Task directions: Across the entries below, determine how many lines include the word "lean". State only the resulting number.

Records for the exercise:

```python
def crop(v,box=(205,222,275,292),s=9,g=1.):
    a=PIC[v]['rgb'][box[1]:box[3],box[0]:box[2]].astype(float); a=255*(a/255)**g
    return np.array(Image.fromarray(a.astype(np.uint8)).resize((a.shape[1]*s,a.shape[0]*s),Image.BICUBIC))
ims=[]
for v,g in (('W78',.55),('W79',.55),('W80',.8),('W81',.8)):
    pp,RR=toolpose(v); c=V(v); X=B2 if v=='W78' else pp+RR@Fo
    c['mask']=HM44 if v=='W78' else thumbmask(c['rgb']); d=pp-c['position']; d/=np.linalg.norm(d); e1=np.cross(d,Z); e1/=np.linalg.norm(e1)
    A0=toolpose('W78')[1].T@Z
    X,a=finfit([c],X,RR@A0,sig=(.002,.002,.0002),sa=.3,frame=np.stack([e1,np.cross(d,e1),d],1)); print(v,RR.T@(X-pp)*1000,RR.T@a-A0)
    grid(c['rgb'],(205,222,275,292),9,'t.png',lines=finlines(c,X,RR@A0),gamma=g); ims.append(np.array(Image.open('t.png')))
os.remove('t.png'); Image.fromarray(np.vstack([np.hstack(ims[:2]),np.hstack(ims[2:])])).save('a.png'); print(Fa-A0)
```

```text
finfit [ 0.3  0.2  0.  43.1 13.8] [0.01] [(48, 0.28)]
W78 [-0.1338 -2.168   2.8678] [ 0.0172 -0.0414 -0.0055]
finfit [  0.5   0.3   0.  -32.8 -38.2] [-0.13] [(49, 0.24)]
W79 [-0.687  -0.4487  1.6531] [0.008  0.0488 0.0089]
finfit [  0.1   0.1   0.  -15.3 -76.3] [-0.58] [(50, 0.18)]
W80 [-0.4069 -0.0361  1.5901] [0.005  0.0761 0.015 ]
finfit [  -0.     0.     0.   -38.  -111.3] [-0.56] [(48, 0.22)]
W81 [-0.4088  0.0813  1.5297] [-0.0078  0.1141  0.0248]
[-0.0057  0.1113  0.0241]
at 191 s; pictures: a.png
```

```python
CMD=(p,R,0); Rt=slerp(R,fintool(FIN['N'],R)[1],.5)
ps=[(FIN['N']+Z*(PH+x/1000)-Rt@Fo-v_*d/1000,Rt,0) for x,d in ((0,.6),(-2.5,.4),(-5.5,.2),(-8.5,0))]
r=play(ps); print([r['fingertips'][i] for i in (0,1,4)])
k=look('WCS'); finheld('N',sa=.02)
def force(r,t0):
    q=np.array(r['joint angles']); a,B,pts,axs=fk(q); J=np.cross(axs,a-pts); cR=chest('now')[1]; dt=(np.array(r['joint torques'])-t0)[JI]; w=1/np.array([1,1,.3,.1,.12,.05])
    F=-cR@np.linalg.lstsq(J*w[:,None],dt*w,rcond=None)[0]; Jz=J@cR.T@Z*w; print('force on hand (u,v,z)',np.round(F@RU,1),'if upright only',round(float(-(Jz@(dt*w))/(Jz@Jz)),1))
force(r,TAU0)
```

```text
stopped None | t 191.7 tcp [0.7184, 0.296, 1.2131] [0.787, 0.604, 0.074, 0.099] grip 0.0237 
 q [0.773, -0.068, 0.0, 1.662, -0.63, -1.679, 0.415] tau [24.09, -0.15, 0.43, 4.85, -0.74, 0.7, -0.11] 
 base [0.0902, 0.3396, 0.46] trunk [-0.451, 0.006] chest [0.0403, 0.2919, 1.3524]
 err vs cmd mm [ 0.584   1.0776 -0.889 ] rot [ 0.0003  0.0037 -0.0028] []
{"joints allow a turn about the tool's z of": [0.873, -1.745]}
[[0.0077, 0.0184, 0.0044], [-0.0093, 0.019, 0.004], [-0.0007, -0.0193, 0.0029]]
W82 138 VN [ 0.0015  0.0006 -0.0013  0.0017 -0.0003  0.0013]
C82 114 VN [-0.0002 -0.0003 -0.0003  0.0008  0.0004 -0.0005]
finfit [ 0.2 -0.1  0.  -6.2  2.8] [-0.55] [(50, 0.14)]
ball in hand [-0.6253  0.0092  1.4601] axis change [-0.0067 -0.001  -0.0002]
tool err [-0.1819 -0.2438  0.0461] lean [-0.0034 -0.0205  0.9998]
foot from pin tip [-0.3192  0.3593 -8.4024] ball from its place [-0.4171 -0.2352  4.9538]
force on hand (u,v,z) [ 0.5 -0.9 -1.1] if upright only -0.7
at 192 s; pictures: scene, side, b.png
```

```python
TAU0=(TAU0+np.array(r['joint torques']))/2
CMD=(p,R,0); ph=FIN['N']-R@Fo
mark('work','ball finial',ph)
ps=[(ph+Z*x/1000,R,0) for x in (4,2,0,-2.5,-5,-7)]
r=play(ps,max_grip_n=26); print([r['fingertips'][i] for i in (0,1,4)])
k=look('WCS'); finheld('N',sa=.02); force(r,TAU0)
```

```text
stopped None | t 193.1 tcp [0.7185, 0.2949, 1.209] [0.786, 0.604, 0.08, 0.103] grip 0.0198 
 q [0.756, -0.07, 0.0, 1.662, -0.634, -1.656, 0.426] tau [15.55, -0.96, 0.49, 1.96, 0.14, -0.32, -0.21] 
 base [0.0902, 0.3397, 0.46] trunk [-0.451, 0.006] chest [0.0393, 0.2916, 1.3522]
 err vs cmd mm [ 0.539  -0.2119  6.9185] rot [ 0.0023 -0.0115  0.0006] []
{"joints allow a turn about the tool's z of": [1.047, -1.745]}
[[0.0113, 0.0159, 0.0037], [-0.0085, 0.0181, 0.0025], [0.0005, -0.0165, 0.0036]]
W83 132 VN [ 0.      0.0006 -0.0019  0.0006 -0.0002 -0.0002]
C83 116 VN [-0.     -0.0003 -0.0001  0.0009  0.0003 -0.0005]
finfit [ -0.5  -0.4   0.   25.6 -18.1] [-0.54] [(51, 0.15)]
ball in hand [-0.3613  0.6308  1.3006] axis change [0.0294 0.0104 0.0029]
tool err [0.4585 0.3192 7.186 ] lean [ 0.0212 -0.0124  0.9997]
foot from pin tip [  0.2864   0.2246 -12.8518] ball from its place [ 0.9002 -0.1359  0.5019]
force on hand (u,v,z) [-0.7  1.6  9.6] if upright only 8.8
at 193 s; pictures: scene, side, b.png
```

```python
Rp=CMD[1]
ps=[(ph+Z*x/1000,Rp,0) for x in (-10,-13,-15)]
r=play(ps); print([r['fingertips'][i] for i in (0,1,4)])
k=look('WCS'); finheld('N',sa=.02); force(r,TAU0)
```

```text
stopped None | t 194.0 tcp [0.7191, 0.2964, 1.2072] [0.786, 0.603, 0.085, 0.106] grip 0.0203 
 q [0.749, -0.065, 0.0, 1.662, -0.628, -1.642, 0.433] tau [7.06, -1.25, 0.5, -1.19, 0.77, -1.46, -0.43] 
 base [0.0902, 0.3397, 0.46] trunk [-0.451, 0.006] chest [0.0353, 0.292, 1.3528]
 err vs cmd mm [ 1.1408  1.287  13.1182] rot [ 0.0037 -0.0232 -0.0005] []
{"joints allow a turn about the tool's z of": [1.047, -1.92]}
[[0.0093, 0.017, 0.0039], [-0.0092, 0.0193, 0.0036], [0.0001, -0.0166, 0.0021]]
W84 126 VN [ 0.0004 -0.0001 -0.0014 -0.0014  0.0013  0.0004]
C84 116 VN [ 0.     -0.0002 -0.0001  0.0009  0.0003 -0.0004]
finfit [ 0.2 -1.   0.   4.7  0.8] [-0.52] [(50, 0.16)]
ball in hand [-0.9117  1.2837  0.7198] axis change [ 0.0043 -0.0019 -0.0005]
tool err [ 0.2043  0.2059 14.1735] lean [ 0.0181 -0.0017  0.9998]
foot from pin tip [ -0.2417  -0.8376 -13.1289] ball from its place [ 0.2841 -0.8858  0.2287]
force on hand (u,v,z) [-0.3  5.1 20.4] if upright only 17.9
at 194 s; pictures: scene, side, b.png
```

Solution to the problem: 3